Let's start by separating the style of this club statement from the content. Let's give credit where it's due. Let us acknowledge that, at the very least, it is not complete gibberish.

It's still a little way short of the standards you'd expect if a communications professional had been involved. The statement argues that Town's league position "isn't the complete disaster promoted by some", and promoted is clearly the wrong word; they probably meant to say portrayed. We're urged to "unite together", and your original/regular Diary can't think of any ways to unite other than together.
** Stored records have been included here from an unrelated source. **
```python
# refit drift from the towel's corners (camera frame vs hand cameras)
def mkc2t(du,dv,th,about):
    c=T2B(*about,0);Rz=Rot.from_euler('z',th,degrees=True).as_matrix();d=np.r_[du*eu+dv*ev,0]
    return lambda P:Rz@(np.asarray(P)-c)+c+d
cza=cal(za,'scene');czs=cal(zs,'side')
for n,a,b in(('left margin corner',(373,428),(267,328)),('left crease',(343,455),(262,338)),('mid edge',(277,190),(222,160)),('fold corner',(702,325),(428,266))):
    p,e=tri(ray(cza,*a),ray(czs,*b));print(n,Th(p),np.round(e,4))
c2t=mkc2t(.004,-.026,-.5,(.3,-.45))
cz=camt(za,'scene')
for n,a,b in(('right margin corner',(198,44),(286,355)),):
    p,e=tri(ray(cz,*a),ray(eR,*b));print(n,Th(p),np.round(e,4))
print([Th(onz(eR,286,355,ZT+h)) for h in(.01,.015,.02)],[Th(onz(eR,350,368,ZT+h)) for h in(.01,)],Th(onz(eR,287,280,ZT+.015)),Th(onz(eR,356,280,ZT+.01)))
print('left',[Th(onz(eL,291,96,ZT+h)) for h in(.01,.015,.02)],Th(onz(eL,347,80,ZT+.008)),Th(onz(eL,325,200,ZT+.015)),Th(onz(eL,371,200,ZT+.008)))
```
But it's better than the usual Fenty drivel.

The usual Fenty drivel is still in evidence in another statement, on the permanent departure of Jamey Osborne, which says: "The Club has recovered the monies outlaid, but acknowledges it remains a disappointing conclusion, but it moves on in the realism of the situation". But the big statement has clearly been penned by one of the other directors. And it conveys its meaning without making you want to chew your own arms off. So a little handclap for that.

What about the content, then? Essentially the statement is saying two things. The first is "yes, you're right, the results could be better right now, but over the season so far they could have been much worse". The second is "we're not sacking the manager, so please stop with that and unite behind the players".

I can't argue against either of those things. I don't go into any season expecting and demanding promotion, so I'm not getting my knickers in a twist about being mid-table. And while I might want a new regime at the club, I recognise that nobody is going anywhere overnight, and the players aren't to blame for any of it, so I'll still clap them on and off the pitch, and I won't boo them.

The trouble here, though, is that the statement is highly selective. The problem is with the content that it excludes. It talks about Forest Green Rovers but not Lincoln City. It talks about the unnecessary squad players Slade inherited, but not the ones he himself signed and isn't using. It talks about the results and league position, but not the tactics and style of play.

Town fans are absolutely right to look down the road – and up the league table – at our county neighbours, and ask why GTFC could not have capitalised on promotion in the same way. They are perfectly entitled to ask why Slade deserves more of their good money to chuck after the bad that went on Sam Kelly and the other signings last summer that smacked of desperation. They are quite within their rights to point out to the directors that, while we are not in imminent danger of going back down, the style of football currently on offer at BP is utterly bereft of entertainment – and that looks unlikely to change any time soon, now that Slade has once again shown himself to be incapable of handling a creative player.

So the statement represents progress of a sort. At the very least, it's a step up from the ludicrous campaign against Matt Dean, and a director telling a fan to shut up at the fans' forum. Its plea to rally behind the players is one that can't be resisted, in the end. But it sidesteps the real issues that are being raised by supporters, and if the status quo remains then those aren't going away any time soon.

Osborne and Tom Bolarinwa, then, are both belatedly confirmed as having converted their loans to permanent transfers. Two more of Slade's seemingly unwanted players, Chris Clements and Harry Clifton, scored for the reserves yesterday in a 2-1 win over York City, with Clements in particular appearing to perform influentially on his return from loan at Barrow. Still, who needs midfielders anyway, eh? See you next time.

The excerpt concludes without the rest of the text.